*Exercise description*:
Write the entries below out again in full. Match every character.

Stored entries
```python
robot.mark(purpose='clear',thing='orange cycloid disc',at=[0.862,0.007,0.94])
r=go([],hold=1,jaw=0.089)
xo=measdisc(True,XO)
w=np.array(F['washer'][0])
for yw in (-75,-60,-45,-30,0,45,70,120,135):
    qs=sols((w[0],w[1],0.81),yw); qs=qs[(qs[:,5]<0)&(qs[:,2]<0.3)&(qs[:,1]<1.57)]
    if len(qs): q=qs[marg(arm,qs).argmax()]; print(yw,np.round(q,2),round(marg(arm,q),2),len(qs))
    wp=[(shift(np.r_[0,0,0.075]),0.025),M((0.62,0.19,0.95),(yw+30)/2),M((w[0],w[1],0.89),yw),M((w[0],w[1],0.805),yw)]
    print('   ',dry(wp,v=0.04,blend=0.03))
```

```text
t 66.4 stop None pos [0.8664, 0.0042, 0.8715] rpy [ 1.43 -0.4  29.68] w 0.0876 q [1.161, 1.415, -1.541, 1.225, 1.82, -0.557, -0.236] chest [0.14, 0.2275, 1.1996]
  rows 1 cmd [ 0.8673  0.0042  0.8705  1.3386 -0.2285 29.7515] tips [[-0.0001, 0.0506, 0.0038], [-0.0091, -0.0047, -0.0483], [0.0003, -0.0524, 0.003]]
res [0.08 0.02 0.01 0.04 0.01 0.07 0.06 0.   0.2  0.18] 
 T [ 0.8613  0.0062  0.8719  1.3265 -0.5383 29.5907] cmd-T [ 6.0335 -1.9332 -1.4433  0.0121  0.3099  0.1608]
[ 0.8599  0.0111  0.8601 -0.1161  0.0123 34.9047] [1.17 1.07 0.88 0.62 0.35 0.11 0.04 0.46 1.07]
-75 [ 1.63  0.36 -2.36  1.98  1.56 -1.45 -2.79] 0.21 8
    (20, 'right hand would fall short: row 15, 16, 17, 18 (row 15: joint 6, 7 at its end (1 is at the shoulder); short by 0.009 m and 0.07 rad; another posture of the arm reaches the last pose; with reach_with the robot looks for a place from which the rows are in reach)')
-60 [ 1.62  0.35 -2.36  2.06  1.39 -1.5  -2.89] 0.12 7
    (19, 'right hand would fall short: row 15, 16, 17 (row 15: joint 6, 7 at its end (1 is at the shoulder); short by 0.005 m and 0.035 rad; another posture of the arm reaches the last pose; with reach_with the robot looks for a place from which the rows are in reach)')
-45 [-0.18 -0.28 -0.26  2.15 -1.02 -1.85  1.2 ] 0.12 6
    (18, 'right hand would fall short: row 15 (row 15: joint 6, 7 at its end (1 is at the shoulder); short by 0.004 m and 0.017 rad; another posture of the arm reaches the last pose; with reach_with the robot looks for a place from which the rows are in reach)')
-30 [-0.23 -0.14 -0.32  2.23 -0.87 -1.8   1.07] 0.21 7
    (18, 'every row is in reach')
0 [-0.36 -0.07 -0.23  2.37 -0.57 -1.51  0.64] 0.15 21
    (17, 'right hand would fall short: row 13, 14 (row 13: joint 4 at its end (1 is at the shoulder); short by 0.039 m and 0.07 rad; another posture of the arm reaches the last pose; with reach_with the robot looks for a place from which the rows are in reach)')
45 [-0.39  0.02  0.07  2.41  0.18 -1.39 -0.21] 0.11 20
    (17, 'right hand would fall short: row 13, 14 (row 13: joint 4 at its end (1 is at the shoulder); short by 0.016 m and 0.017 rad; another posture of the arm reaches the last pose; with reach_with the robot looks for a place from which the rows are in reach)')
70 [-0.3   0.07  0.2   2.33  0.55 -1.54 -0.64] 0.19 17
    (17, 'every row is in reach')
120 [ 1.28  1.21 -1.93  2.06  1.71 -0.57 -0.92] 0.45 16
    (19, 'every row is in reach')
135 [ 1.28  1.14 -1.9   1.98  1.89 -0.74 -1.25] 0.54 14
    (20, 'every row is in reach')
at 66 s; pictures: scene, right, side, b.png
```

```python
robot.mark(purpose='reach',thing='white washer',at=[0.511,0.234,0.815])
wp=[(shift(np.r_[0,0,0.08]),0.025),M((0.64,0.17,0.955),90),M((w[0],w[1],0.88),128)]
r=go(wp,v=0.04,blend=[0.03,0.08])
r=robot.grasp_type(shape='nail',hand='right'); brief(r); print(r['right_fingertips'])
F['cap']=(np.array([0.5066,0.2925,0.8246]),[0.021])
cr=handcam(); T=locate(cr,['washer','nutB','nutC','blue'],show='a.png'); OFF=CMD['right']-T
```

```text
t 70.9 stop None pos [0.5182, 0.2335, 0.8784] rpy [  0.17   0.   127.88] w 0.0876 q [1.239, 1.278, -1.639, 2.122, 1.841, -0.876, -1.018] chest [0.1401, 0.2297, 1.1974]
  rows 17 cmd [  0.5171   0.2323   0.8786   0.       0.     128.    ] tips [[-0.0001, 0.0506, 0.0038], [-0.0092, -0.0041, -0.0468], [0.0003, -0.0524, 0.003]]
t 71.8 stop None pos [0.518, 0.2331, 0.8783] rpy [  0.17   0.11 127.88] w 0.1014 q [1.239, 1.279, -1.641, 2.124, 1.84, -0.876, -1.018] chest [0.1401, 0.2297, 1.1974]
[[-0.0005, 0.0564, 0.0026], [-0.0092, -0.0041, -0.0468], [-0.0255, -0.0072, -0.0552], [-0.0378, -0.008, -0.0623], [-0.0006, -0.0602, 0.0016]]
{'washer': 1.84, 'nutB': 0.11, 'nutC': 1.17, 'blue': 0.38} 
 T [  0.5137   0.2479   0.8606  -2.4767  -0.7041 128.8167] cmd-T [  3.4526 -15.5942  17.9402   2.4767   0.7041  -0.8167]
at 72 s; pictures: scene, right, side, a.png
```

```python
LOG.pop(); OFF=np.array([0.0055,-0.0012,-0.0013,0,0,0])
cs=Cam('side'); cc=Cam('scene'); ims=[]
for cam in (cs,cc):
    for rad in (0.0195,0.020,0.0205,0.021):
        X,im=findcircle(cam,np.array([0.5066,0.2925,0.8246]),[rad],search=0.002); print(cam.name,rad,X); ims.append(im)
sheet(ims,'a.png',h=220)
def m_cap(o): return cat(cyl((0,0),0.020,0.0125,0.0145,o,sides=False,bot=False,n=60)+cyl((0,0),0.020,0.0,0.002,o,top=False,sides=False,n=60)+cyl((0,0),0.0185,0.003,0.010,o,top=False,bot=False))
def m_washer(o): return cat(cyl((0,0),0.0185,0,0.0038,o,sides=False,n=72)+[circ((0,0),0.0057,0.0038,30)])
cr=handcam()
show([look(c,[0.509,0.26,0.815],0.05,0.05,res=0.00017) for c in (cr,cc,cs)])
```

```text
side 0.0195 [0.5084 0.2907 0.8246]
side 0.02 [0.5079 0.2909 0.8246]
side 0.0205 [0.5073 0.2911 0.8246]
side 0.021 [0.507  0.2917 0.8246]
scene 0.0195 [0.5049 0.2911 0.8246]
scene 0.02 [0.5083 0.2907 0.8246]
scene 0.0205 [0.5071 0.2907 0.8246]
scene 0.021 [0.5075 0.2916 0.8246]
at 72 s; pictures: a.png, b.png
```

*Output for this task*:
```python
robot.mark(purpose='clear',thing='orange cycloid disc',at=[0.862,0.007,0.94])
r=go([],hold=1,jaw=0.089)
xo=measdisc(True,XO)
w=np.array(F['washer'][0])
for yw in (-75,-60,-45,-30,0,45,70,120,135):
    qs=sols((w[0],w[1],0.81),yw); qs=qs[(qs[:,5]<0)&(qs[:,2]<0.3)&(qs[:,1]<1.57)]
    if len(qs): q=qs[marg(arm,qs).argmax()]; print(yw,np.round(q,2),round(marg(arm,q),2),len(qs))
    wp=[(shift(np.r_[0,0,0.075]),0.025),M((0.62,0.19,0.95),(yw+30)/2),M((w[0],w[1],0.89),yw),M((w[0],w[1],0.805),yw)]
    print('   ',dry(wp,v=0.04,blend=0.03))
```

```text
t 66.4 stop None pos [0.8664, 0.0042, 0.8715] rpy [ 1.43 -0.4  29.68] w 0.0876 q [1.161, 1.415, -1.541, 1.225, 1.82, -0.557, -0.236] chest [0.14, 0.2275, 1.1996]
  rows 1 cmd [ 0.8673  0.0042  0.8705  1.3386 -0.2285 29.7515] tips [[-0.0001, 0.0506, 0.0038], [-0.0091, -0.0047, -0.0483], [0.0003, -0.0524, 0.003]]
res [0.08 0.02 0.01 0.04 0.01 0.07 0.06 0.   0.2  0.18] 
 T [ 0.8613  0.0062  0.8719  1.3265 -0.5383 29.5907] cmd-T [ 6.0335 -1.9332 -1.4433  0.0121  0.3099  0.1608]
[ 0.8599  0.0111  0.8601 -0.1161  0.0123 34.9047] [1.17 1.07 0.88 0.62 0.35 0.11 0.04 0.46 1.07]
-75 [ 1.63  0.36 -2.36  1.98  1.56 -1.45 -2.79] 0.21 8
    (20, 'right hand would fall short: row 15, 16, 17, 18 (row 15: joint 6, 7 at its end (1 is at the shoulder); short by 0.009 m and 0.07 rad; another posture of the arm reaches the last pose; with reach_with the robot looks for a place from which the rows are in reach)')
-60 [ 1.62  0.35 -2.36  2.06  1.39 -1.5  -2.89] 0.12 7
    (19, 'right hand would fall short: row 15, 16, 17 (row 15: joint 6, 7 at its end (1 is at the shoulder); short by 0.005 m and 0.035 rad; another posture of the arm reaches the last pose; with reach_with the robot looks for a place from which the rows are in reach)')
-45 [-0.18 -0.28 -0.26  2.15 -1.02 -1.85  1.2 ] 0.12 6
    (18, 'right hand would fall short: row 15 (row 15: joint 6, 7 at its end (1 is at the shoulder); short by 0.004 m and 0.017 rad; another posture of the arm reaches the last pose; with reach_with the robot looks for a place from which the rows are in reach)')
-30 [-0.23 -0.14 -0.32  2.23 -0.87 -1.8   1.07] 0.21 7
    (18, 'every row is in reach')
0 [-0.36 -0.07 -0.23  2.37 -0.57 -1.51  0.64] 0.15 21
    (17, 'right hand would fall short: row 13, 14 (row 13: joint 4 at its end (1 is at the shoulder); short by 0.039 m and 0.07 rad; another posture of the arm reaches the last pose; with reach_with the robot looks for a place from which the rows are in reach)')
45 [-0.39  0.02  0.07  2.41  0.18 -1.39 -0.21] 0.11 20
    (17, 'right hand would fall short: row 13, 14 (row 13: joint 4 at its end (1 is at the shoulder); short by 0.016 m and 0.017 rad; another posture of the arm reaches the last pose; with reach_with the robot looks for a place from which the rows are in reach)')
70 [-0.3   0.07  0.2   2.33  0.55 -1.54 -0.64] 0.19 17
    (17, 'every row is in reach')
120 [ 1.28  1.21 -1.93  2.06  1.71 -0.57 -0.92] 0.45 16
    (19, 'every row is in reach')
135 [ 1.28  1.14 -1.9   1.98  1.89 -0.74 -1.25] 0.54 14
    (20, 'every row is in reach')
at 66 s; pictures: scene, right, side, b.png
```

```python
robot.mark(purpose='reach',thing='white washer',at=[0.511,0.234,0.815])
wp=[(shift(np.r_[0,0,0.08]),0.025),M((0.64,0.17,0.955),90),M((w[0],w[1],0.88),128)]
r=go(wp,v=0.04,blend=[0.03,0.08])
r=robot.grasp_type(shape='nail',hand='right'); brief(r); print(r['right_fingertips'])
F['cap']=(np.array([0.5066,0.2925,0.8246]),[0.021])
cr=handcam(); T=locate(cr,['washer','nutB','nutC','blue'],show='a.png'); OFF=CMD['right']-T
```

```text
t 70.9 stop None pos [0.5182, 0.2335, 0.8784] rpy [  0.17   0.   127.88] w 0.0876 q [1.239, 1.278, -1.639, 2.122, 1.841, -0.876, -1.018] chest [0.1401, 0.2297, 1.1974]
  rows 17 cmd [  0.5171   0.2323   0.8786   0.       0.     128.    ] tips [[-0.0001, 0.0506, 0.0038], [-0.0092, -0.0041, -0.0468], [0.0003, -0.0524, 0.003]]
t 71.8 stop None pos [0.518, 0.2331, 0.8783] rpy [  0.17   0.11 127.88] w 0.1014 q [1.239, 1.279, -1.641, 2.124, 1.84, -0.876, -1.018] chest [0.1401, 0.2297, 1.1974]
[[-0.0005, 0.0564, 0.0026], [-0.0092, -0.0041, -0.0468], [-0.0255, -0.0072, -0.0552], [-0.0378, -0.008, -0.0623], [-0.0006, -0.0602, 0.0016]]
{'washer': 1.84, 'nutB': 0.11, 'nutC': 1.17, 'blue': 0.38} 
 T [  0.5137   0.2479   0.8606  -2.4767  -0.7041 128.8167] cmd-T [  3.4526 -15.5942  17.9402   2.4767   0.7041  -0.8167]
at 72 s; pictures: scene, right, side, a.png
```

```python
LOG.pop(); OFF=np.array([0.0055,-0.0012,-0.0013,0,0,0])
cs=Cam('side'); cc=Cam('scene'); ims=[]
for cam in (cs,cc):
    for rad in (0.0195,0.020,0.0205,0.021):
        X,im=findcircle(cam,np.array([0.5066,0.2925,0.8246]),[rad],search=0.002); print(cam.name,rad,X); ims.append(im)
sheet(ims,'a.png',h=220)
def m_cap(o): return cat(cyl((0,0),0.020,0.0125,0.0145,o,sides=False,bot=False,n=60)+cyl((0,0),0.020,0.0,0.002,o,top=False,sides=False,n=60)+cyl((0,0),0.0185,0.003,0.010,o,top=False,bot=False))
def m_washer(o): return cat(cyl((0,0),0.0185,0,0.0038,o,sides=False,n=72)+[circ((0,0),0.0057,0.0038,30)])
cr=handcam()
show([look(c,[0.509,0.26,0.815],0.05,0.05,res=0.00017) for c in (cr,cc,cs)])
```

```text
side 0.0195 [0.5084 0.2907 0.8246]
side 0.02 [0.5079 0.2909 0.8246]
side 0.0205 [0.5073 0.2911 0.8246]
side 0.021 [0.507  0.2917 0.8246]
scene 0.0195 [0.5049 0.2911 0.8246]
scene 0.02 [0.5083 0.2907 0.8246]
scene 0.0205 [0.5071 0.2907 0.8246]
scene 0.021 [0.5075 0.2916 0.8246]
at 72 s; pictures: a.png, b.png
```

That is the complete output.